Existing key management protocols (e.g. [3]) are used to distribute keys to users authorized to view the private information; however, the much of this complexity is hidden from the user by the NOYB application. The key management protocol is implemented out-of-band (OOB) — i.e. does not exchange messages using the online service to which NOYB is being applied. This is pursuant with our goal of preventing the online service from identifying NOYB users by identifying (high entropy) key management messages. The choice of the OOB channel depends on the trust model, and may range from unencrypted emails exchanged through one or more trusted third-parties, to a peer-to-peer network secured with a PKI.

The number of keys depends on the online service. For instance in the case of Facebook, each user maintains one master key, from which it generates keys to encrypt each profile field. The master key is distributed to the user's social network (friends, friends of friends etc.). Revocation is handled by negotiating a new key, however, only updates to the profile are encrypted with the new key. By not re-encrypting the profile with the new key at the time of revocation, NOYB avoids the flurry of updates across multiple fields that may otherwise be detected by the online service. The tradeoff, however, is that multiple keys may be needed to decrypt a profile. The number of decryption keys needed is a function of how often profile fields are updated in relation to how often new keys are negotiated, and is upper bounded by the number of fields.

4.3  Dictionary

The dictionary used for substitution is a mapping from a sequential index to unique atoms and their corresponding frequency. The dictionary supports three functions: first, given an index it returns the corresponding atom (Lookup); second, given an atom it returns the corresponding index (Reverse Lookup); and third, given a (random) number in the range [0,1), it returns an atom with the largest index such that the sum of frequencies of all atoms with lower indices is less than the given number (FLookup) — in essence, preserving the marginal distribution of the cipher atoms given the uniformly distributed ciphered index. The joint distribution of atoms can be preserved by using different input and output dictionaries based on the values of other atoms (Figure 1).

Dictionaries are public, and include atoms from both NOYB users and (some) non-users. The data from non-users thwarts the service from using the dictionary to discover users, as well as improves the confusion property of the pseudorandom cipher. While we assume for simplicity that there is one global dictionary per class of atoms, private dictionaries may be used by groups of friends. For public dictionaries, external mechanisms are used to disseminate the mappings.

Finally, dictionaries must support dynamic updates to allow new atoms to be added over time. One concern in this regard is that adding new atoms must not break the existing index-to-atom mappings that may be in use. Consequently, the dictionary is append-only. Updates to atom frequencies, however, are in-place since the frequencies are used only for encryption. Updates are performed anonymously over secure channels to defend against timing and eavesdropping attacks.

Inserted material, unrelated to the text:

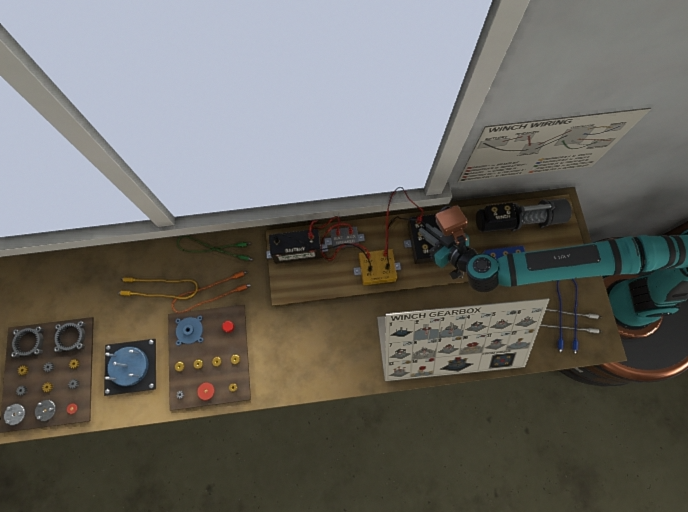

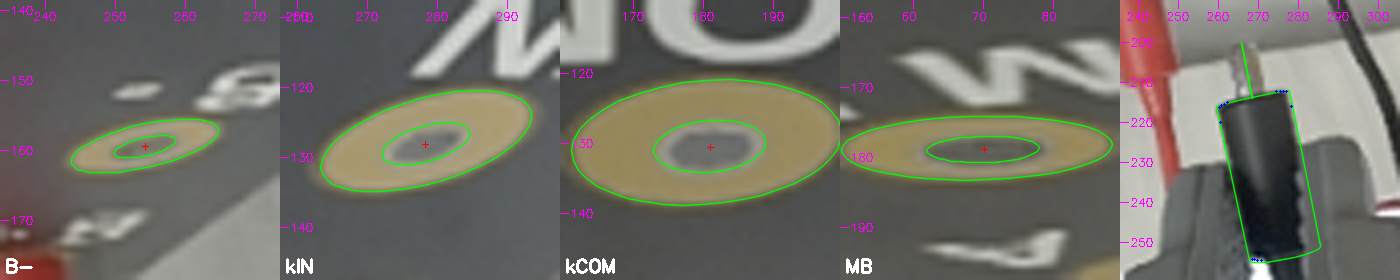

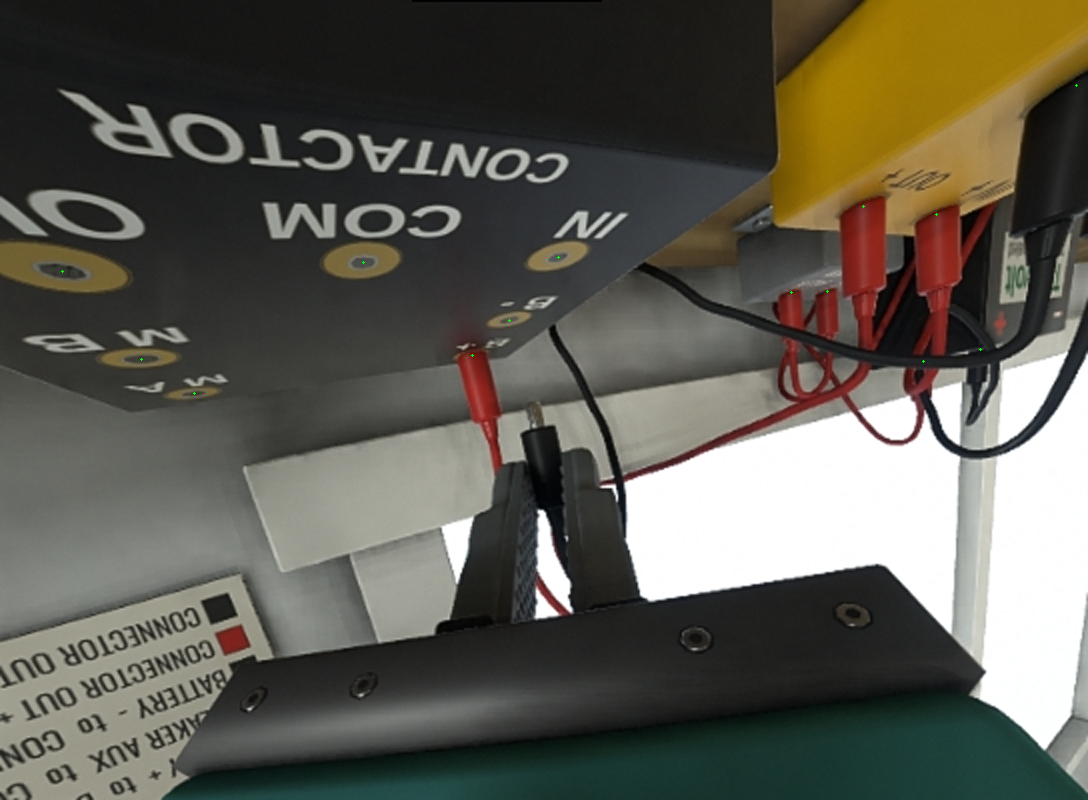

4.4  Pseudorandom Substitution

The semantic security of the substitution cipher is derived from the security provided by the encryption process that lies at the core of the algorithm (Figure 1). As illustrated in the figure, a dictionary lookup is used to transform the atom to an index. The index is encrypted using the symmetric key and random nonce; we assume existing ciphers for this purpose. The output of the underlying cipher is used to select the cipher-text atom using the FLookup primitive of the output dictionary. By design, the distribution of the cipher text matches that of the plain text, which helps protect against certain frequency analysis attacks. The information discarded by the FLookup process is encoded as a residue, and is transmitted separately along with the nonce to assist in the reverse substitution process. Message integrity is ensured through a MAC computed over the output of the underlying cipher across all atoms, and transmitted alongside the residues. If the underlying cipher provides semantic security, the pseudorandom substitution is also semantically secure.

4.5  Communication Channels

NOYB sends data across four channels, of which the key management channel and the public channel for exchanging dictionaries were discussed earlier. The online network itself serves as the third channel over which the cipher-text is exchanged. We now discuss the fourth channel, called the residue channel.

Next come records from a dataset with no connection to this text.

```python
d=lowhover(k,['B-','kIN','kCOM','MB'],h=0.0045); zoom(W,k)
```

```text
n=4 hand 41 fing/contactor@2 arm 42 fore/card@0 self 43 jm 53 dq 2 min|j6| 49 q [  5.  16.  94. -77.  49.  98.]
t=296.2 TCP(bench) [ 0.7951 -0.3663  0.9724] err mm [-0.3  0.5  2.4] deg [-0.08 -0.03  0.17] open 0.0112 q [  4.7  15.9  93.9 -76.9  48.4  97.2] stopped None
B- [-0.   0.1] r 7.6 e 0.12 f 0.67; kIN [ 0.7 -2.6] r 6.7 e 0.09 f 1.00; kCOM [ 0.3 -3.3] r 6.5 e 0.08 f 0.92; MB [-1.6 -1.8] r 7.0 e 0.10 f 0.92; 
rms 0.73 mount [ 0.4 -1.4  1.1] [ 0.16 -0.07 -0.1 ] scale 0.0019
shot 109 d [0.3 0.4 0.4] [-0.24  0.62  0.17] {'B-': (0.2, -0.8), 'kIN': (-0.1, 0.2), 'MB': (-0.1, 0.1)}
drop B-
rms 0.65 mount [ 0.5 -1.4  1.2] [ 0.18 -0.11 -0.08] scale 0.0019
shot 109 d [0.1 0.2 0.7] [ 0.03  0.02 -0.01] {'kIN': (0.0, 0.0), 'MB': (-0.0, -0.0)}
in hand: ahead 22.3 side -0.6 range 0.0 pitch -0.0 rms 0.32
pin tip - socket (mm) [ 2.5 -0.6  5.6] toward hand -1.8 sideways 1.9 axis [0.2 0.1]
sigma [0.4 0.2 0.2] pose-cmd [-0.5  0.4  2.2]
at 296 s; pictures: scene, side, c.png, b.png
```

The residue channel is used to exchange small amounts of data for each update. As mentioned, this data typically consists of nonces, residues, and the message integrity. While the residue channel, like the key management channel, may be OOB, it is possible to use the online service itself to send the data in-band. This is accomplished by steganographically encoding the data within other cover data [11], for instance within the user profile photo in Facebook. The in-band channel allows members with the necessary keys to decrypt the private information without engaging in any additional communication. The small size of the residual data allows the greatest flexibility in the choice of steganographic technique in order to avoid detection. Correlated updates may be delayed, or updates batched in order to avoid detection.

5  Attacking NOYB

In this section we discuss attacks on NOYB components. While some aspects of security are ultimately rooted in components external to NOYB, such as the key management algorithm, the underlying cipher, and the steganographic scheme used, we consider only attacks on mechanisms described in this paper.

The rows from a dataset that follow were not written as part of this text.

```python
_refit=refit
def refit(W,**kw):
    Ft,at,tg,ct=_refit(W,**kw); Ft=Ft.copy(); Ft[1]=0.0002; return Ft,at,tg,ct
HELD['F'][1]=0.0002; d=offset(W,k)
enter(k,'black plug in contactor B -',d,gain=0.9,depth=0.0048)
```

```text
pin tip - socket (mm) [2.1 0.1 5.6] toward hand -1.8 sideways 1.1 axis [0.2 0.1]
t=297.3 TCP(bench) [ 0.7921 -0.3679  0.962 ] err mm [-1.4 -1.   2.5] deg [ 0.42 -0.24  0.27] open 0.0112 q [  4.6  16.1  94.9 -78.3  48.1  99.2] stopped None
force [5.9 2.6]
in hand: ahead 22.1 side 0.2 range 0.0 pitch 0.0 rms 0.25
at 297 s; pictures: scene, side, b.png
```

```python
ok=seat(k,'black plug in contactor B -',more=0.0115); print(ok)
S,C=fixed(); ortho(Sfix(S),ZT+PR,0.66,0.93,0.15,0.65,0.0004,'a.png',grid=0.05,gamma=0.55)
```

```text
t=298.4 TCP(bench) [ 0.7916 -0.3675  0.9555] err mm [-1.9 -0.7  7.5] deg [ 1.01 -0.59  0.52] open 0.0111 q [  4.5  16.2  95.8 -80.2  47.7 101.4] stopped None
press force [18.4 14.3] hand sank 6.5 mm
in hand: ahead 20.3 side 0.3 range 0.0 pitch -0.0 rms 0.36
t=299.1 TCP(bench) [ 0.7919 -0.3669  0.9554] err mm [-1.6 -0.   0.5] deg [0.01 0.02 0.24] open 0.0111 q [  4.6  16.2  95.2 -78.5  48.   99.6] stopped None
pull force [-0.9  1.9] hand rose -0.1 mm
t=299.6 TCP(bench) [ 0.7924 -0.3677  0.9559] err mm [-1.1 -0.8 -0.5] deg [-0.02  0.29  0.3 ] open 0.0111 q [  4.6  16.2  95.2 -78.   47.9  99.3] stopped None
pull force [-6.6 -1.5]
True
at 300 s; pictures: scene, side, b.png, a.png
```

The first line of defense for NOYB users is hiding in the crowd of ordinary users. Several NOYB mechanisms are geared towards this goal. First, cipher-text is encoded as legitimate atoms lacking any identifying tags. Second, the marginal distribution of the cipher-text atoms, and to some extent the joint distribution, matches that of legitimate atoms, which protects against Bayesian detection methods. Third, the partitioning into atoms preserves semantic relationships in the private information (e.g. name and sex are kept together) to make it harder to develop heuristics to semantically detect encrypted information. Fourth, steganography is using sparingly to minimize the chances of detection. Fifth, the public dictionary is padded with information of non NOYB users to increase the rate of false positives if an adversary were to pick users matching dictionary atoms at random. And sixth, communication across different channels is decorrelated to avoid timing attacks. That said, in the event the online service does discover a NOYB user, the service does not learn the private information, and can at best deny the user service if the terms of service so allow.

An attacker may attempt to expose NOYB users by polluting the dictionary with atoms that do not normally exist, and looking for these fake atoms in the user's (encrypted) private information. To avoid falling into this trap, dictionaries are maintained by groups of users or trusted third-parties that authorize updates only from certain members. However, these third-parties are not trusted to enforce privacy.

The message integrity protects against attackers that modify the cipher-text. The use of standard ciphers protects against known plain-text attacks. In the event the keystream used to encrypt an atom is revealed, the random nonce ensures the keystream cannot be used to decrypt other atoms thereby limiting the breach.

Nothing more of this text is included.